Enquanto a guerra continua devastando grande parte do território ucraniano, a ajuda para a reconstrução do país já começou a ser discutida. Yellen informou que “as negociações apenas começaram, mas já se fala na possibilidade de usar ativos russos congelados pelas sanções ocidentais”. Entretanto, essa possibilidade não é algo que todos concordam logo de imediato, o ministério das Finanças francês ressalta que existem muitos obstáculos legais que precisam ser cumpridos. “Temos que examinar cuidadosamente as limitações. Temos que respeitar o Estado de Direito”, declarou.

Projeto “Rússia vai Pagar”

A ideia de fazer com que a Rússia pague pela destruição que causou desde o início da invasão, não é algo idealizado só pelo G7. A Escola de Economia de Kiev (KSE) tem um projeto, apoiado pelo Gabinete do presidente da Ucrânia e dos Ministérios de Economia, Reintegração dos Territórios Temporariamente Ocupados e Infraestrutura, denominado “Rússia vai Pagar” que analisa os danos sofridos pelo país desde o começo da guerra em 24 de fevereiro. Só na última semana, de acordo com o relatório apresentado, “as perdas diretas para a economia da Ucrânia devido à destruição e danos às infraestruturas civil e militar aumentaram em US$ 3,1 bilhões. Desde 19 de maio, o montante total de perdas diretas documentadas em infraestruturas é de quase US$ 97,4 bilhões”. 

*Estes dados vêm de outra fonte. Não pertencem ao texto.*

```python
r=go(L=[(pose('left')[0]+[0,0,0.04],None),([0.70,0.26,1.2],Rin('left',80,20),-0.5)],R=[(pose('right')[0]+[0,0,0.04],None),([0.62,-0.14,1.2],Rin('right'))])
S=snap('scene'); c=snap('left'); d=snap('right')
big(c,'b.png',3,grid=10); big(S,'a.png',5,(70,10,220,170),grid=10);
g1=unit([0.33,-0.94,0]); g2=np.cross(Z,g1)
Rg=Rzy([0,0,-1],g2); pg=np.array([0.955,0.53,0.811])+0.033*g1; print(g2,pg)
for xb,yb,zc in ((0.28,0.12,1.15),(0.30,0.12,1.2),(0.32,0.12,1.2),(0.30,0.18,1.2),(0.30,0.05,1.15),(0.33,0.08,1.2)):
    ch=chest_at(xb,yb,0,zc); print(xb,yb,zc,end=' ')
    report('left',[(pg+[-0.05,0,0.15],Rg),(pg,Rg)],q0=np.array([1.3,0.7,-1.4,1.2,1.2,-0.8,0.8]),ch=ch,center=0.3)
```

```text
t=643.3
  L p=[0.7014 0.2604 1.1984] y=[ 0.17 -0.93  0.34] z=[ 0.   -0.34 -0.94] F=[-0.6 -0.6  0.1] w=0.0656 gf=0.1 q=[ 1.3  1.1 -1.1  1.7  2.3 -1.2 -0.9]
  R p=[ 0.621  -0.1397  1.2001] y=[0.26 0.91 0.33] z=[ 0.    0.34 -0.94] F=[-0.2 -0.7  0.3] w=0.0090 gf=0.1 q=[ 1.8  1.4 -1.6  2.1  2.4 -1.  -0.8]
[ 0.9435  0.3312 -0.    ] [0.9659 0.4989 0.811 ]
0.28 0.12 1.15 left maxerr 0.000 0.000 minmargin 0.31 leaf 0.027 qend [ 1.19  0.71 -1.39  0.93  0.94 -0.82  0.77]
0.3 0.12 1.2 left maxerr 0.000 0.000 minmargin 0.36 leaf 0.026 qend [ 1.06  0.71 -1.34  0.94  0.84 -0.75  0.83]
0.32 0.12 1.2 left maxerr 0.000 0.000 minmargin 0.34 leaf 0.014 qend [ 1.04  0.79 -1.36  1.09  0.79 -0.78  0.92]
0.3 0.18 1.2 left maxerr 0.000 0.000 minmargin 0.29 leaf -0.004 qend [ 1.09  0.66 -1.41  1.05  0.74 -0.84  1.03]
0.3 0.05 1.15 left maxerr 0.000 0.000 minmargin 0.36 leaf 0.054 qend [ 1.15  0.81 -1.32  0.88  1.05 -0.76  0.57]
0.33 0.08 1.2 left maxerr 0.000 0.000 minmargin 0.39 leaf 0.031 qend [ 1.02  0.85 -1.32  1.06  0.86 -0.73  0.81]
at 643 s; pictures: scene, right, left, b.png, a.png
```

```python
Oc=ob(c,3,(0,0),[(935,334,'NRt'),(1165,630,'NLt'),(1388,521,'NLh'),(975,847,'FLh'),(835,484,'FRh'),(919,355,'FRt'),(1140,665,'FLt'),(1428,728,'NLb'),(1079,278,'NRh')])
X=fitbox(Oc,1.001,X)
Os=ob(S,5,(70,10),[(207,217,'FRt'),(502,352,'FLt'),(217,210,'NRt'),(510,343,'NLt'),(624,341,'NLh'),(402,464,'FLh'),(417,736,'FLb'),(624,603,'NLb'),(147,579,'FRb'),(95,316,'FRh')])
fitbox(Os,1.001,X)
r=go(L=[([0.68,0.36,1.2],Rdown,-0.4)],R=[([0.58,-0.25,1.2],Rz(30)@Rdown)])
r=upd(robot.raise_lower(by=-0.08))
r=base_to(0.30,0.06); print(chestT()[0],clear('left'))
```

O estudo acrescenta que, segundo estimativas do Ministério da Economia e da KSE, as perdas totais para a economia ucraniana devido à guerra – tanto as diretas, calculadas neste projeto, como as indiretas – variam de US$ 564 bilhões a US$ 600 bilhões. Nessas perdas está incluso: declínio no PIB, paralisação nos investimentos, êxodo de mão de obra e gastos adicionais com defesa e bem-estar social.  O relatório acrescenta que, pelo menos 12 aeroportos civis, 295 pontes e viadutos, 591 creches, 574 instalações de saúde, 108 edifícios religiosos e 179 edifícios culturais, 169 armazéns e 19 centros comerciais foram danificados, destruídos ou apreendidos pelas forças russas. O ministro da Economia da Ucrânia, Sergiy Marchenko, sabe que os valores que eles necessitam e pedem são altos. Contudo, ele ressalta que é uma “uma maneira de sobreviver”.